Jerri Cook-Barton is a multi-layered woman who dances with a multi-layered art. She specializes in painted porcelain portraits, an ancient, graceful and most rarified pursuit.




"It's really a dying art," said Cook-Barton, who has attained her mastery of the trade through 22 years of apprenticeship with her mentor, Jane Marcks, and has now taken an apprentice herself.




One intricacy which separates porcelain painting, in addition to the artist firing her own pieces, is the layering required to perfect the work. In order to get an image to hold on such a surface, Cook-Barton must work in degrees. She starts an image with basic shading. Then She must refire the piece. Then she adds, she refires, she adds, she refires and ultimately she fashions one-of-kind masterworks reminiscent of a time and discipline most rare in today's immediate sensibilities.




"That's probably why we don't see a lot of young people doing this," said Cook-Barton. "They want to paint and have it done in a day. That doesn't happen with this. They have to see it evolve, day after day; it all unfolds that way."




"This art form is very meditative. You must be so slow to do to it," said Cook-Barton. "It's actually a very private thing, in which your inspiration needs ultimate concentration. Once it's fired, it's not a forgiving medium- it's in there."




But for Cook-Barton, the forgiveness is in the finished product. "It's a great job, really wonderful," said Cook-Barton. "I'm in the studio eight hours or more every day, I'm very disciplined that way.
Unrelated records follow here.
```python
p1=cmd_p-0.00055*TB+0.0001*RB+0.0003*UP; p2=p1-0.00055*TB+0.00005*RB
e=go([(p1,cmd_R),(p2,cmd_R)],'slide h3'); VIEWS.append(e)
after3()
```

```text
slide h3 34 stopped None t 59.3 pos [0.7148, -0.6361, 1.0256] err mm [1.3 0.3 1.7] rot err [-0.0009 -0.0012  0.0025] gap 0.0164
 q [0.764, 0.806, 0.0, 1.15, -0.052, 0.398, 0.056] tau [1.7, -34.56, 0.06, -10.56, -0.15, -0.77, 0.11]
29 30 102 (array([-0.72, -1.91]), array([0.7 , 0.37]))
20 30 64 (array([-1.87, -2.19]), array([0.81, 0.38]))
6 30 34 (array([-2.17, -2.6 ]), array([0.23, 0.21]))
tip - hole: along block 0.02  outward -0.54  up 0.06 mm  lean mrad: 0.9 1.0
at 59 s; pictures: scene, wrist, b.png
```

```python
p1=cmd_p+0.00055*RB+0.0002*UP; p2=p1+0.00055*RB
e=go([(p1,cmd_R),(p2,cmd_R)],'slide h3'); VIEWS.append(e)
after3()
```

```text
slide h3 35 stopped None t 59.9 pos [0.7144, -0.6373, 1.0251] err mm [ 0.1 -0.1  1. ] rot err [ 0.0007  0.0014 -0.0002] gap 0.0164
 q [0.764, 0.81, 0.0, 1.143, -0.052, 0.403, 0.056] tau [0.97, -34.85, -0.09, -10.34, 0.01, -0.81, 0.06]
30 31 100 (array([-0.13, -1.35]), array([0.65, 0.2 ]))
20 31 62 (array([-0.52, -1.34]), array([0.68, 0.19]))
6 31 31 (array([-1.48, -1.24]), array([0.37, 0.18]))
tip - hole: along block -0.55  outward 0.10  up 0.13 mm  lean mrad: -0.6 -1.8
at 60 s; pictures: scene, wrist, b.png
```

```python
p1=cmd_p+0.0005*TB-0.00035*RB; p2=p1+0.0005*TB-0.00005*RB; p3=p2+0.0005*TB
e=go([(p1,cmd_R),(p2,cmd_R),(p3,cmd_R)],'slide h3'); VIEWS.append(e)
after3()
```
You can tell I have a very patient husband because at times he doesn't get to see much of me."




To understand Cook-Barton's passion for an art some may perceive as archaic, one must see Cook-Barton as she is; an elegant woman whose charm lies in her dedication and snes of values. Raised in California, she grew up on the same street as her husband. Now all of her children, and grandchild, live in Oregon and maintain a closeness rare today. The sensibilities of these values translate well into her art, which is often inspired by old sepia photographs and people watching.




"I think that it really surprises people, that this work is still being done," said Cook-Barton. But it is certainly an art form she wishes to preserve. For years, Cook-Barton has taught classes on the art form, hoping to inspire people to continue the tradition. She has taught in several different states across the US, though she has maintained residency in Ashland for over 30 years now, and has traveled the world. In a few weeks, she and her husband leave for Switzerland to teach a week long course and try to sell a few pieces along the way. When she returns, Cook-Barton will be showing her work at La Soffita here in the Valley.




In addition to her travels, Cook-Barton loves teaching private classes right here in the Rogue Valley, where she hopes this art will continue to find roots.




"A lot of people are interested in looking at or touching this art, but don't want to learn how to do it," said Cook-Barton. "On the other hand, I had two young ladies come by the studio the other day who are now signed up for classes. I hope that this article encourages more people to learn about this art. You don't have to be great artists to start- I can draw that out of you."